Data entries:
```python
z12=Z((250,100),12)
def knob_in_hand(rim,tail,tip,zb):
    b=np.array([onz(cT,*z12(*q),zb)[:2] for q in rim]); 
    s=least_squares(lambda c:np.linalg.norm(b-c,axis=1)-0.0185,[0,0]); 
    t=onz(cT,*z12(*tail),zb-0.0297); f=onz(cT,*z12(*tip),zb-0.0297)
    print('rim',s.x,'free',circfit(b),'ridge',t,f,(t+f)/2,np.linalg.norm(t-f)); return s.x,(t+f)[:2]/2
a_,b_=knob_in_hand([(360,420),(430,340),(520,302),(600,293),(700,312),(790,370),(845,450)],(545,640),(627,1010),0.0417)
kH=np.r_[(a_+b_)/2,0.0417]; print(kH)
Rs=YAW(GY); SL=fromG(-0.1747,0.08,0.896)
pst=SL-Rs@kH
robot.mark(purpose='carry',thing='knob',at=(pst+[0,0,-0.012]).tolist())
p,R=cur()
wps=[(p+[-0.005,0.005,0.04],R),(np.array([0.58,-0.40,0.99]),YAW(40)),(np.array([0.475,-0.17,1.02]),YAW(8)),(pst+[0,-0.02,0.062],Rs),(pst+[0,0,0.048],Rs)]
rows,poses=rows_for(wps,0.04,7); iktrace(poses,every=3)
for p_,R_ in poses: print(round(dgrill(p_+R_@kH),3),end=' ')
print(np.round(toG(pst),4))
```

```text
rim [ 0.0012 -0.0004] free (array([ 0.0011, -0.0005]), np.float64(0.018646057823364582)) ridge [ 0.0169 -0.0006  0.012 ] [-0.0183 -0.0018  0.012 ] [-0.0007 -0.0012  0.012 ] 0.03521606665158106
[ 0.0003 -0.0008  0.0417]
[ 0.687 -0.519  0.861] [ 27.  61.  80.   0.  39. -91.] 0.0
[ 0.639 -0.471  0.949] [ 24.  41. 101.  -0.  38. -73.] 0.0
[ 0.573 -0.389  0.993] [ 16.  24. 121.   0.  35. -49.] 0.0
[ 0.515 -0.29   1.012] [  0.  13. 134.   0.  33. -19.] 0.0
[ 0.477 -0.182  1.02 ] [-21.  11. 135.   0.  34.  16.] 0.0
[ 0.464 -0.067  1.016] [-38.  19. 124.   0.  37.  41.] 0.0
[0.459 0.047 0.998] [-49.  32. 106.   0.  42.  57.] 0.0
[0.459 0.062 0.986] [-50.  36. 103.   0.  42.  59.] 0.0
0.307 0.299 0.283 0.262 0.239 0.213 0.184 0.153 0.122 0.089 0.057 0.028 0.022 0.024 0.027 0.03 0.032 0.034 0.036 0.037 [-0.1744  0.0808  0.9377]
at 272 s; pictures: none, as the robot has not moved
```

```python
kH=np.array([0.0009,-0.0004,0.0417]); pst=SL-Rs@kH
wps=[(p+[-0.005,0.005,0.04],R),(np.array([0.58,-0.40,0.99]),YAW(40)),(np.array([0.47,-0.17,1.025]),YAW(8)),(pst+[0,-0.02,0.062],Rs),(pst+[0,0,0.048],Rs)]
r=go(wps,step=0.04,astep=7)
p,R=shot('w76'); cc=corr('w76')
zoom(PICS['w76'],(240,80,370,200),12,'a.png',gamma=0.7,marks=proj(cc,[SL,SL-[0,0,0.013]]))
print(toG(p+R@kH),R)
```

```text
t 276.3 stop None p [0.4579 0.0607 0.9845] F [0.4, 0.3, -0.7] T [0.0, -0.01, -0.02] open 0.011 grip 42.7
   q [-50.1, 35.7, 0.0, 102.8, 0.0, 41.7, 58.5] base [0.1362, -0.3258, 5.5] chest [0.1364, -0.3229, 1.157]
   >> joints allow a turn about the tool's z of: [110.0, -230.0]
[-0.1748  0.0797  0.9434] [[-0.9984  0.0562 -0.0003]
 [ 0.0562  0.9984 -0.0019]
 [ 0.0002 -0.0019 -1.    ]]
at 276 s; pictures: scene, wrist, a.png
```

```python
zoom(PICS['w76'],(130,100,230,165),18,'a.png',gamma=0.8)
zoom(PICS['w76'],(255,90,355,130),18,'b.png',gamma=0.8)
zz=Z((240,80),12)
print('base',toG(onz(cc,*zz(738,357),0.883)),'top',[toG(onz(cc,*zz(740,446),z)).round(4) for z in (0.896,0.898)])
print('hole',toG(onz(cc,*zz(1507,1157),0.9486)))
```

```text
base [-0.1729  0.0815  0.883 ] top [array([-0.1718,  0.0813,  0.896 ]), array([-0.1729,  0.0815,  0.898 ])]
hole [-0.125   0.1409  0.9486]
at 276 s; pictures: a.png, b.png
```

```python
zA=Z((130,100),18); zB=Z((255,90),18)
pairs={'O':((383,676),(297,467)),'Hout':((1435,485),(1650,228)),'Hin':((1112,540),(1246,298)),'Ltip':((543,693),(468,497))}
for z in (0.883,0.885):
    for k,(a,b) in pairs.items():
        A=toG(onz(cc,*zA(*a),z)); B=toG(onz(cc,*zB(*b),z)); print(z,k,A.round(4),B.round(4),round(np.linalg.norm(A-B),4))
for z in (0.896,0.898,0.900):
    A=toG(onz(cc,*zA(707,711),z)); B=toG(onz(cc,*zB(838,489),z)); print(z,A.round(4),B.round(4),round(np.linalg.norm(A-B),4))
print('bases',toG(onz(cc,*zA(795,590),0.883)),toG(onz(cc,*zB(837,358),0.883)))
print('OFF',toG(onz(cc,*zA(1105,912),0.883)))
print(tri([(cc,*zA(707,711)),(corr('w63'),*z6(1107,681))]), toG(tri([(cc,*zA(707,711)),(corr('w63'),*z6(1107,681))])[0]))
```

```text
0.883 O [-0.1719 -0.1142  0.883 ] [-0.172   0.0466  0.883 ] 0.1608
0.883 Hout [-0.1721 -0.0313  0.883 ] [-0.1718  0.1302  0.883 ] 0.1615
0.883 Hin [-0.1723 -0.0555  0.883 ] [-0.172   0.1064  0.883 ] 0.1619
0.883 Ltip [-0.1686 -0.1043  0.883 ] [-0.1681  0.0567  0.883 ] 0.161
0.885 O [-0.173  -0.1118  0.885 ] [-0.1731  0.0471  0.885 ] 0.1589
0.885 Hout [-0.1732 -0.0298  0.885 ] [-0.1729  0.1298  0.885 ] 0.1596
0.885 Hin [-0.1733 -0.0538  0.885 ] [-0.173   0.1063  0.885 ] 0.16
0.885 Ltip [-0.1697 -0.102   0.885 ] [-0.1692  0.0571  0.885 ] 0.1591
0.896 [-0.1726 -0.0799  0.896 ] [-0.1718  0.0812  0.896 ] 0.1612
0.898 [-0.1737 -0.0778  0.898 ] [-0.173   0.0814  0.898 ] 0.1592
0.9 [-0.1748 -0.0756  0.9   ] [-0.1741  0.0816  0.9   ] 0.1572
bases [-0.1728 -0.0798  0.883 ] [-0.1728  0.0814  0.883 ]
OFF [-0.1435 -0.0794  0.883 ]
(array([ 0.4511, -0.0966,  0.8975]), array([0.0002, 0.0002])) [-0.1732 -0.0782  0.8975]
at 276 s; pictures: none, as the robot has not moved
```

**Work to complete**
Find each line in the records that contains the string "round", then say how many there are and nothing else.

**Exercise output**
5